Older now, he is among us in diminished form,
clothes sagging, hat large on the fine head

He likes the largest stores acres of socks and tuna where
...

Mary Kinzie Biography

Honored as a teacher and critic, Mary Kinzie has published several collections of critical essays as well as poetry. She has an MA from the Johns Hopkins University Writing Seminars and a PhD in English from Johns Hopkins University. Her collections of poetry include Autumn Eros and Other Poems (1991), Ghost Ship (1996), Drift (2003), and California Sorrow (2007). In 2008 Kinzie received the Folger Shakespeare Library’s O.B. Hardison Jr. Poetry Prize in recognition of her work as a writer, teacher, and critic. Joshua Weiner, a judge for the prize, commented that Kinzie’s poems exhibited “investigative precision, openness to process, heartbreaking lyricism, and keen intellection.” He also noted the “formal rigor” of her early works and “musical flexibility” of more recent poems. Kinzie received a Guggenheim Fellowship in 1985 and the Celia B. Wagner Award from the Poetry Society of America in 1988. Kinzie is the author of a guide to poetry and prose, A Poet’s Guide to Poetry (1999). Other critical works include The Cure of Poetry in an Age of Prose: Moral Essays on the Poet’s Calling (1993) and The Judge Is Fury: Dislocation and Form in Poetry (1994). Kinzie has taught for many years at Northwestern University in Chicago.)
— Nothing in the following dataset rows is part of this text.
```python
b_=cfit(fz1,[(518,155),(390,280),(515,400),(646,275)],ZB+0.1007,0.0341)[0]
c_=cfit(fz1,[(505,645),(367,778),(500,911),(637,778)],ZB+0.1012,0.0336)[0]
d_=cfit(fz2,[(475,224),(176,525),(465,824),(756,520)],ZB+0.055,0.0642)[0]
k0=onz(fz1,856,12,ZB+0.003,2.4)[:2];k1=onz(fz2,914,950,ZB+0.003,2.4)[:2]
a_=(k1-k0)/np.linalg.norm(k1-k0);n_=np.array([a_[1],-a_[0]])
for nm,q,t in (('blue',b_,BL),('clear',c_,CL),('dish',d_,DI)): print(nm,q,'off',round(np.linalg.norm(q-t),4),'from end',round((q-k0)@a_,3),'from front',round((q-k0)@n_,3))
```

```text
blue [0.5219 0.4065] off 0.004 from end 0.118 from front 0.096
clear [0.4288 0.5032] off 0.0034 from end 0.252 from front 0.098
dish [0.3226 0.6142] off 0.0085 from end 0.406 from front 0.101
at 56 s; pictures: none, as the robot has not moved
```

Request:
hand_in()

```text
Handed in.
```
The Best Poem Of Mary Kinzie

Looking In at Night

Asleep, alive, her shape makes me afraid.
Afraid to lose what lasts a little while—
A curl of light along her shoulder blade,

One elbow up but the round ear in shade,
Mouth serious, eyes inward in denial
Of waking life—her shape makes me afraid.

She is like a statue they've displayed,
A maiden's (from the porch), with her unseeing smile.
Light is sketched along her shoulder blade

And weaves around her head like waves of braid,
Suggesting hair in an archaic style,
Asleep-alive. Her shape makes me afraid,

Every year the marble more decayed,
The lines less clear. Time starts its slide,
Curling the light along her shoulder blade

Then rubbing out the features we have made
To take the wing and numbers from the dial.
Alive in sleep her shape turns, unafraid,
Drawing the night along her shoulder blade.